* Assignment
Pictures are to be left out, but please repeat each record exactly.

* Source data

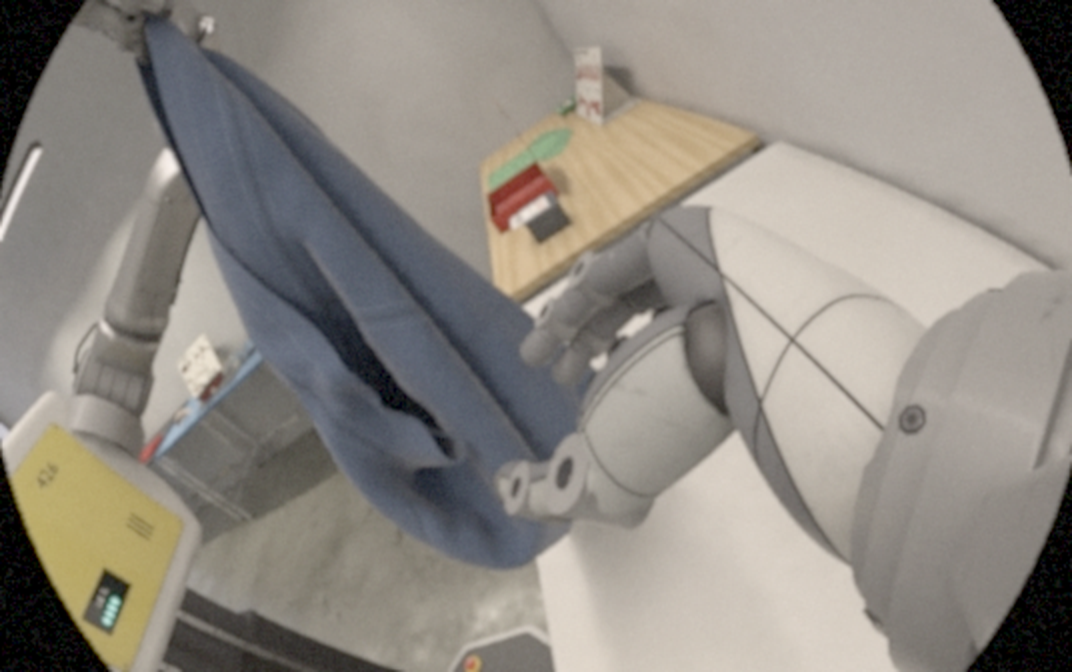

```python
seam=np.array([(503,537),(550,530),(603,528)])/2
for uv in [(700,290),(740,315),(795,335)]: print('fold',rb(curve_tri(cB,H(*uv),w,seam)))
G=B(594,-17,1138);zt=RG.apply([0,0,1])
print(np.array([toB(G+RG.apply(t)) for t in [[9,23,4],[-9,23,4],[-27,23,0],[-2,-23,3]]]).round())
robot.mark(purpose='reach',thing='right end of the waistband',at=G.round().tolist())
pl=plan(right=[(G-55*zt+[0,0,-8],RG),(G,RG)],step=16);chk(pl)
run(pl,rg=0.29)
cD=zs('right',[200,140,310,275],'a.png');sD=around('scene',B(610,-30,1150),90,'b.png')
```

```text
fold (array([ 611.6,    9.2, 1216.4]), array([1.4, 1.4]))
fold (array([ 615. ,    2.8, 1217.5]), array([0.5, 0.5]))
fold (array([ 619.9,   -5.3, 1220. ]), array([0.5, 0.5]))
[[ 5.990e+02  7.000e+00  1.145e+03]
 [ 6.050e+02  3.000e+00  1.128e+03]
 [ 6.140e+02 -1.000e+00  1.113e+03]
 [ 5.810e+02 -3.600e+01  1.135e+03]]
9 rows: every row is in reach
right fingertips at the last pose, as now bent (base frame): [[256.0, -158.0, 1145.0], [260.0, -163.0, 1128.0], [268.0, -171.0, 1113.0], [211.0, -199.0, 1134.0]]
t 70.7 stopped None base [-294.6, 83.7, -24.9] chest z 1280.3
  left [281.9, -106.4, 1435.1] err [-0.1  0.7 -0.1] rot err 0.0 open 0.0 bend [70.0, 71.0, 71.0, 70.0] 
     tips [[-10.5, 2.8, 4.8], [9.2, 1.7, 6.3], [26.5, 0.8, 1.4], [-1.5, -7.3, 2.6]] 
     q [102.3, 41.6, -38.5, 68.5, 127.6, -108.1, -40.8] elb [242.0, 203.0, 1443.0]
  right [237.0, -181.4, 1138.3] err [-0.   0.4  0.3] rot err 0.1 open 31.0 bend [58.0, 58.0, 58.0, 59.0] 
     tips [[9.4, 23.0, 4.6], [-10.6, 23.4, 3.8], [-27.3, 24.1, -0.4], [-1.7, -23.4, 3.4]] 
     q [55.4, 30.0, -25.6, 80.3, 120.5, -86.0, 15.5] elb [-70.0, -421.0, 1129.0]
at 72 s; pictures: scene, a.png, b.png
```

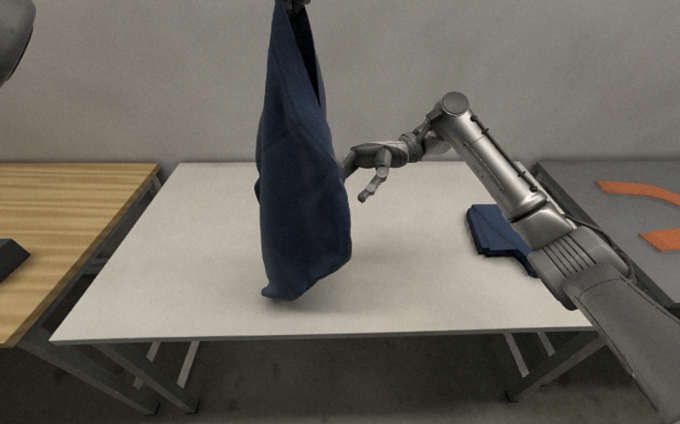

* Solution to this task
```python
seam=np.array([(503,537),(550,530),(603,528)])/2
for uv in [(700,290),(740,315),(795,335)]: print('fold',rb(curve_tri(cB,H(*uv),w,seam)))
G=B(594,-17,1138);zt=RG.apply([0,0,1])
print(np.array([toB(G+RG.apply(t)) for t in [[9,23,4],[-9,23,4],[-27,23,0],[-2,-23,3]]]).round())
robot.mark(purpose='reach',thing='right end of the waistband',at=G.round().tolist())
pl=plan(right=[(G-55*zt+[0,0,-8],RG),(G,RG)],step=16);chk(pl)
run(pl,rg=0.29)
cD=zs('right',[200,140,310,275],'a.png');sD=around('scene',B(610,-30,1150),90,'b.png')
```

```text
fold (array([ 611.6,    9.2, 1216.4]), array([1.4, 1.4]))
fold (array([ 615. ,    2.8, 1217.5]), array([0.5, 0.5]))
fold (array([ 619.9,   -5.3, 1220. ]), array([0.5, 0.5]))
[[ 5.990e+02  7.000e+00  1.145e+03]
 [ 6.050e+02  3.000e+00  1.128e+03]
 [ 6.140e+02 -1.000e+00  1.113e+03]
 [ 5.810e+02 -3.600e+01  1.135e+03]]
9 rows: every row is in reach
right fingertips at the last pose, as now bent (base frame): [[256.0, -158.0, 1145.0], [260.0, -163.0, 1128.0], [268.0, -171.0, 1113.0], [211.0, -199.0, 1134.0]]
t 70.7 stopped None base [-294.6, 83.7, -24.9] chest z 1280.3
  left [281.9, -106.4, 1435.1] err [-0.1  0.7 -0.1] rot err 0.0 open 0.0 bend [70.0, 71.0, 71.0, 70.0] 
     tips [[-10.5, 2.8, 4.8], [9.2, 1.7, 6.3], [26.5, 0.8, 1.4], [-1.5, -7.3, 2.6]] 
     q [102.3, 41.6, -38.5, 68.5, 127.6, -108.1, -40.8] elb [242.0, 203.0, 1443.0]
  right [237.0, -181.4, 1138.3] err [-0.   0.4  0.3] rot err 0.1 open 31.0 bend [58.0, 58.0, 58.0, 59.0] 
     tips [[9.4, 23.0, 4.6], [-10.6, 23.4, 3.8], [-27.3, 24.1, -0.4], [-1.7, -23.4, 3.4]] 
     q [55.4, 30.0, -25.6, 80.3, 120.5, -86.0, 15.5] elb [-70.0, -421.0, 1129.0]
at 72 s; pictures: scene, a.png, b.png
```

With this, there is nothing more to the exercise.